[tor-talk] CloudFlare blog post

Joe Btfsplk joebtfsplk at gmx.com
Thu Mar 31 19:36:02 UTC 2016


On 3/31/2016 1:04 PM, Andreas Krey wrote:
> On Thu, 31 Mar 2016 11:27:24 +0000, Joe Btfsplk wrote:
> ...
>
> They said that automatically providing cloudflared sites with
> onion addresses would make it easier to detect nonmalicious
> tor use, but I wonder why they expect that the bad guys don't
> immediately use the onion instead of the plain site as well.
I don't see how bad guys just wouldn't adapt.  They always do.
> Users != Traffic.
Yes - what does that have to do w'/ Cloudflare blocking Tor?
>
>> His statement(s) & reasoning about blocking Tor still seem strange.  As
>> they say, "follow the money trail."  "Money trumps all other reasons /
>> motives."
> Tell that the authors of the software this mailing list is for.
Tor is non-profit.  They also don't use trackers.  It's different with 
For-profit sites.
> Tracking is not cloudflare's business, it's the business of the site owner.
Yes & no.  It's the business of the trackers, who pay the sites.  Some 
sites need / want help rejecting "unprofitable" users / traffic, that 
trackers won't pay them for. e.g., by using Cloudflare's unsolvable 
captchas to exclude Tor users.
How did Google became the giant it is?  By NOT collecting data, tracking 
users - not using it for advertising or selling the data?
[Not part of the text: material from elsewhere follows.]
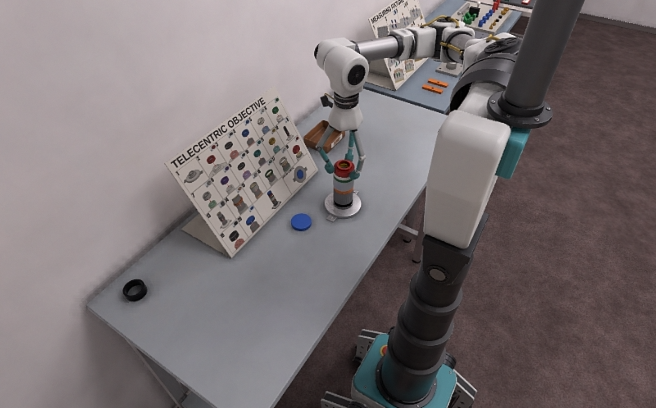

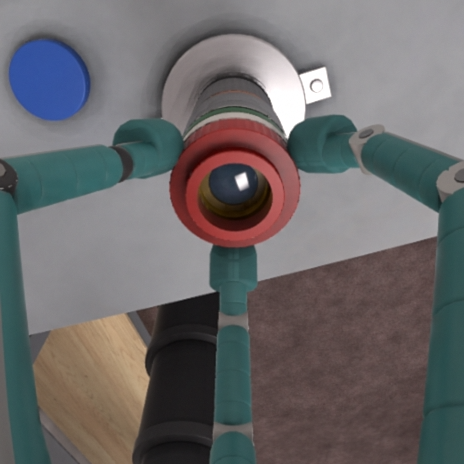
Tracking users 
& collecting data, building profiles is huge business.
TBB makes that much harder.  It's not hard to conclude that's why some 
sites don't want TBB users taking resources, though not the only reason 
they may have.
>> Can't sites tell the difference in actions of crawlers & real users?
> Not as easily as just using cloudflare as a front.
Exactly my point.  Maybe you got that & were reinforcing it?  If some 
sites didn't want to exclude TBB, they wouldn't allow Cloudflare serving 
unsolvable captchas.
If they're serving the same unsolvable captchas to *all* browsers, they 
wouldn't have any traffic.

Maybe Tor devs could meet w/ some of the sites and / or Cloudflare, to 
see actual data showing 94% of Tor traffic malicious.
And see if it's remotely possible to do anything about it.  Or, if it's 
just a made up number & not the real reason Cloudflare is blocking Tor.  
Because I'm not sure the problem will go away anytime soon.
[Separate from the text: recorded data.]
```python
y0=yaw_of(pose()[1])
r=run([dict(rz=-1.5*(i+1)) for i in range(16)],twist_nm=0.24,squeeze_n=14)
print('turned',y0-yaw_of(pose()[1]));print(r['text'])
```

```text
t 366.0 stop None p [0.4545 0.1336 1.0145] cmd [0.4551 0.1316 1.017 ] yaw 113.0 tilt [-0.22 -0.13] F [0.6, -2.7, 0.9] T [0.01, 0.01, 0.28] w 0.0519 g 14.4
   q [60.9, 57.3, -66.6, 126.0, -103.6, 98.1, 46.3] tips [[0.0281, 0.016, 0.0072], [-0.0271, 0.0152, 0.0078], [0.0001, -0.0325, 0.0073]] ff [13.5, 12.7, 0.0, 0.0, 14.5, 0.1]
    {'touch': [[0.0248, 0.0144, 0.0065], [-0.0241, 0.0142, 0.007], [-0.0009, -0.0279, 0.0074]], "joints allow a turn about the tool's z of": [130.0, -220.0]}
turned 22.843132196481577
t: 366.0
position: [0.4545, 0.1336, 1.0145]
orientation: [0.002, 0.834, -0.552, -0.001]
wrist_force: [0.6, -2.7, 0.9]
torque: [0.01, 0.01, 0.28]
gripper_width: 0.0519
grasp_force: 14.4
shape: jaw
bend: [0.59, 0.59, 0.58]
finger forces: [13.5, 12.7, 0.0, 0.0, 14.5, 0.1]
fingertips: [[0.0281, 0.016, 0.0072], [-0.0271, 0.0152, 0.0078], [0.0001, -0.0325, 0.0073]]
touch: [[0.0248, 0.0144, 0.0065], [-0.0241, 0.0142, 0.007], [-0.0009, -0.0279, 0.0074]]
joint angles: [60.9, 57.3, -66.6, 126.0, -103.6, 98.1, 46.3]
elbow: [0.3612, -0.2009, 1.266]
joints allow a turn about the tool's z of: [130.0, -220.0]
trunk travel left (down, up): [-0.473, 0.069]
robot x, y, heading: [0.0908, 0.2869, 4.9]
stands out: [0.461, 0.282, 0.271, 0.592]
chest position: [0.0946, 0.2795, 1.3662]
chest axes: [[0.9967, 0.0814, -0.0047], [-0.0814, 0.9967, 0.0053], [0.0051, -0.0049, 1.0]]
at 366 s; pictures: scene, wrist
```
We could file a class action suit for discrimination against "freedom to 
choose a browser."  I think it's in the constitution.
> Crawlers would immediately get smart and stretch their requests out?
>
>
Yes, but once a site detects crawlers repeatedly trying to access far 
more content than most any real user, they could put a halt.
But if an exit has 1 crawler & 99 real users, the whole exit gets 
blocked.  Unless the site / Cloudflare - whom ever - uses finer 
detection (fingerprinting, etc.) to block only certain requests from an 
exit - if that's possible.
I doubt they want to go to the trouble, as TBB users hurt their business 
anyway, from a tracking stand point.